The four Asian pangolin species, including the Sunda pangolin (Manis javanica) and the Chinese pangolin (Manis pentadactyla), show claw adaptations intermediate between heavily terrestrial and arboreal forms, reflecting the more varied habitat use of many Asian populations.
While the defensive strategy of pangolins centres on rolling into a scale-armoured ball rather than active combat, the claws are not irrelevant to defence. A pangolin that is grabbed before it can fully curl may slash with its forefeet, and the force generated can cause significant lacerations. More importantly, when fully rolled, the claws are positioned inside the ball where they cannot be easily accessed by a predator trying to prise the animal open, adding to the defensive integrity of the rolled posture.
Pangolin claw condition is a meaningful welfare indicator for veterinarians and conservationists working with rescued or confiscated animals. Pangolins seized from trafficking operations frequently show claw damage resulting from attempts to escape from bags, crates or wire traps. Damaged claws impair foraging efficiency and, in severe cases, prevent effective burrow construction, reducing the animal's ability to thermoregulate and shelter adequately after release.
Rehabilitation programmes in South Africa, run by organisations such as the African Pangolin Working Group, assess claw integrity as part of standard intake examinations. Animals with significant claw damage may require extended care before soft release to ensure they can feed independently in the wild.

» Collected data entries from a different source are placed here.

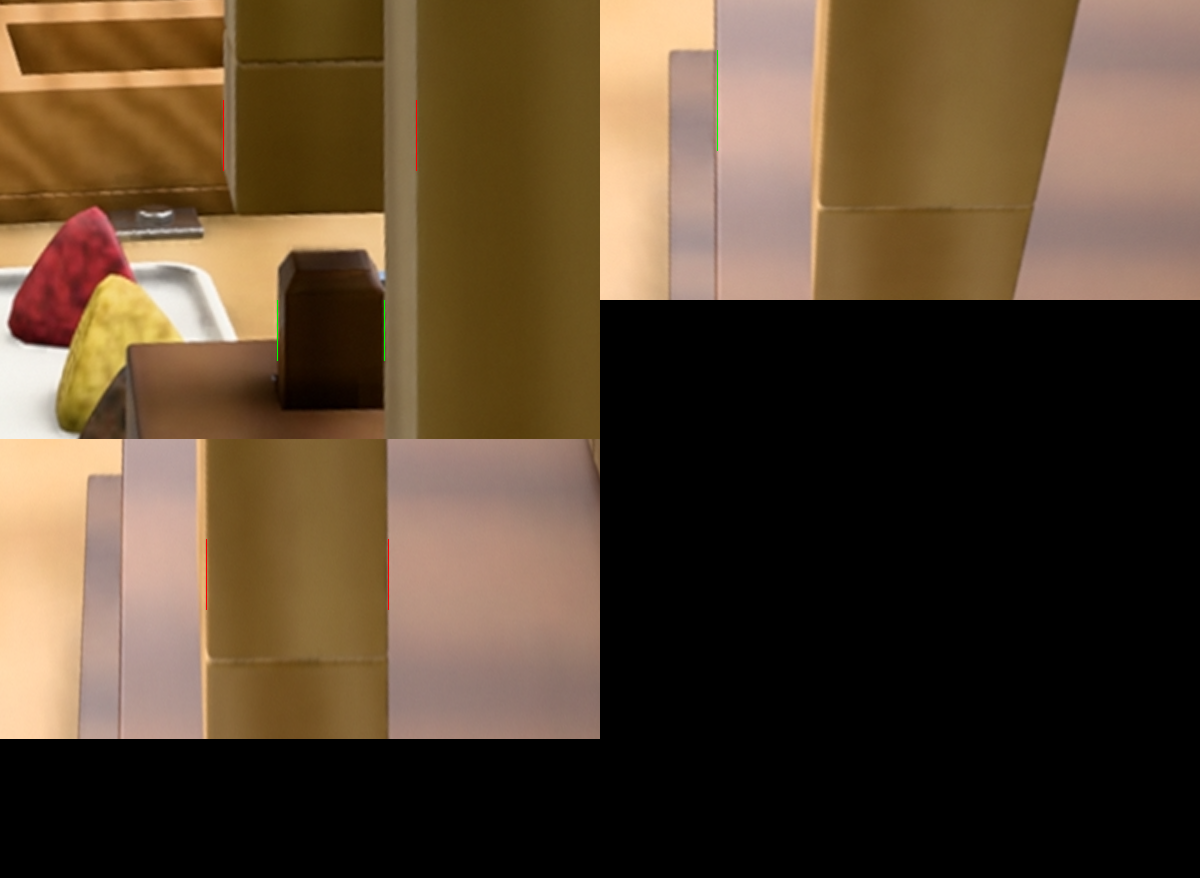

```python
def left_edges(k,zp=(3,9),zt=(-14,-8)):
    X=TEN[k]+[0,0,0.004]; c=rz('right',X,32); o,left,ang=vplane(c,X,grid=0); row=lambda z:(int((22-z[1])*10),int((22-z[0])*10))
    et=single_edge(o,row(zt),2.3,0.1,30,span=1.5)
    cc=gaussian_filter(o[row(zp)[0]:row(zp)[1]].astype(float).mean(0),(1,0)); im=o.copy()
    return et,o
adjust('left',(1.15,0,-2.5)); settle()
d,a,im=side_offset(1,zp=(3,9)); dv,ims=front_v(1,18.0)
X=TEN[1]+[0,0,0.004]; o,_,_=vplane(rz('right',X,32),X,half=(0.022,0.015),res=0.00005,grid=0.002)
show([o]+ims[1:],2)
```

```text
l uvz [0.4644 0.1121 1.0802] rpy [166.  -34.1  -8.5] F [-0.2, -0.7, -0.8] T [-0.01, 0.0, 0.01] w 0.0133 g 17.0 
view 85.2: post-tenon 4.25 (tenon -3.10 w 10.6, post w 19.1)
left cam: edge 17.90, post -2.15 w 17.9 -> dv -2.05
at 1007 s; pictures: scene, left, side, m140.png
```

Claw damage is one of the most reliable indicators that a pangolin has spent time in a trap or in a trafficker's possession. It is among the first things we assess on intake, because it tells us how long the animal may have been unable to feed normally.

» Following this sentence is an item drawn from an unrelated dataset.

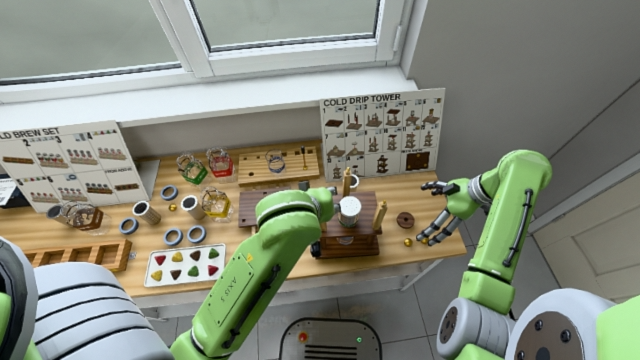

Pangolin claws are precision instruments shaped by millions of years of evolutionary pressure. Their anatomy, backed by specialised musculature and skeletal architecture, allows pangolins to access food sources that few other mammals can reach and to construct shelter in environments where surface conditions offer little natural cover. Protecting pangolins means protecting animals whose entire mode of survival depends on the integrity of these remarkable structures. Any discussion of pangolin conservation that does not account for the physical condition of individual animals is incomplete.